“It wasn’t my secret to share, any more than it was Asher’s, B. It doesn’t mean JJ didn’t trust you, but from what I’ve witnessed, I think he carries a lot of guilt and shame surrounding his addiction. He didn’t want anyone to know.”
Bria tucks her hands into the sleeves of the sweatshirt, her eyes shining. “I just . . . I can’t help wondering if maybe things would have turned out differently if JJ had told me. I know it’s beyond selfish to even think it, but I wonder if Asher might still be here?” Bria quickly wipes at her cheeks, huffing. “Sorry, I know it probably wouldn’t change anything still, but I don’t know.”
“You could talk to JJ about it,” I suggest, not wanting to speak for him anymore than I already have.
“Do you think he’d be okay with that?” she asks, and I think he would for Bria.
“You won’t know until you try.”
Bria smiles back, hopping off the counter. “Thanks,” she says, and I nod, smiling back at her.
“Of course.”
She moves toward her door, before hovering. “Hey, Mar?”
“Yeah?”
“I know he needs you right now, and I do too, but make sure you’re still taking time for yourself. You can’t be everything for everyone, and I noticed you haven’t been writing or playing the last couple of weeks.”
I’m honestly a little surprised she’s noticed.
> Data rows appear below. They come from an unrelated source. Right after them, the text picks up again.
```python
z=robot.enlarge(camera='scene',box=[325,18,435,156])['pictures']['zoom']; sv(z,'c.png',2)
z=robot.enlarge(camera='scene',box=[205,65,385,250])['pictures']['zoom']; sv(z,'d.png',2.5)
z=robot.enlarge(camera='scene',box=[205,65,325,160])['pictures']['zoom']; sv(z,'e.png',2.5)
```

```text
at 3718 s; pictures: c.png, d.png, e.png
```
If it weren’t for my guitar propped up in the corner of my room, I think I would have forgotten I haven’t touched it.
“I’ve just been busy.” It’s a weak attempt to defend myself, and while it might be true, it’s an excuse. I’m avoiding how I’m feeling about everything because putting it into a song makes it real. I’m not ready to deal with real yet.
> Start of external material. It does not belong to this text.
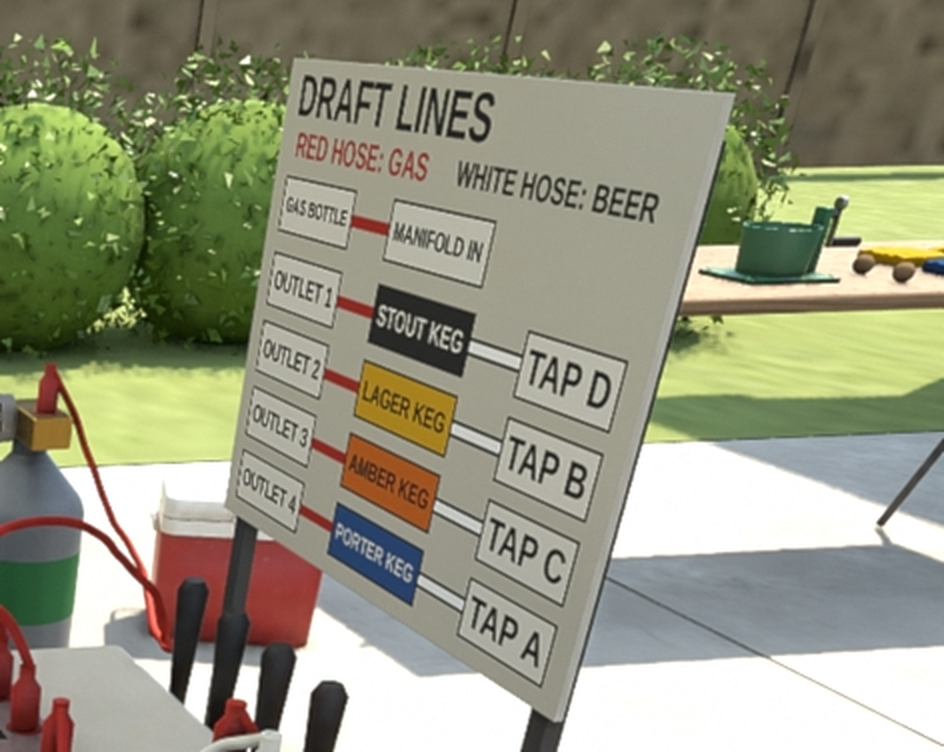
“Okay,” she says, not pushing me before disappearing into her room. I suppose that’s my cue to go back to mine and finish my dreadful homework.
I settle down in my chair, taking a quick glance at my guitar before turning back toward my computer. Turning my brain off, I come up with the simplest idea I can for a company because it’s better not to let my mind wander about what might be.
Words fill the document and if I’m being honest, I don’t think I remember a single word I typed before turning it in. It’s mindless for me.
I rub my temples to get rid of the headache I can feel coming when my phone dings with a notification, and I’m more than a little confused to see a text with a link from my uncle.
Dean:In case you haven’t heard, you have choices.
What on earth is he talking about?
I click the link and it brings me to an article published ten minutes ago.
Billionaire mogul and CEO of Benson Pharmaceuticals, Hayes Benson, stepped down from his position in the company moments ago at a press conference. It has long been rumored the daughter of Hayes and Sephine Benson was being groomed to take over the company much like Mr. Benson took over for his father, but in this shocking turn of events, the company has been left to the now former CFO, Maddox Benson. Hayes Benson stated he will maintain a role in the company by staying on as a board member through this transition and remain a majority shareholder.
My jaw drops as tears fill my eyes. I don’t have to run the company. I can do what I want. I’ve never actually let myself consider what I really wanted to do with my life, because I thought it would be harder to take over if I had something to dream for, but now the possibilities are endless.
I don’t know how or why this happened, but it feels like the first breath of fresh air I’ve taken in weeks.
I have choices.
CHAPTER FORTY-SEVEN
JJ
“I THINK THIS is the last of it,” Henry says, setting a box down in my new room where Mirabelle and I have been unpacking. I look around at the white walls, the perfect representation of the fresh start I have here.
“Thank you,” I say, and he offers me a nod in acknowledgement. He’s always been a man of few words, but things between Henry and me need time to get back to normal. He doesn’t trust me anymore, and I can’t say I blame him. I successfully hid a drug addiction from everyone for an entire year.
When they visited me at rehab, I was honest with them about the circumstances surrounding the injury to my knee after my therapist suggested I tell Mirabelle, because the thing about secrets is they only have power over you if you let them.
Mira took it on the chin, and thankfully we’ve been able to start moving forward from the secrets I kept, but I know it’s not forgotten.
All I can do is be patient and continue working the program while I try to earn their trust back.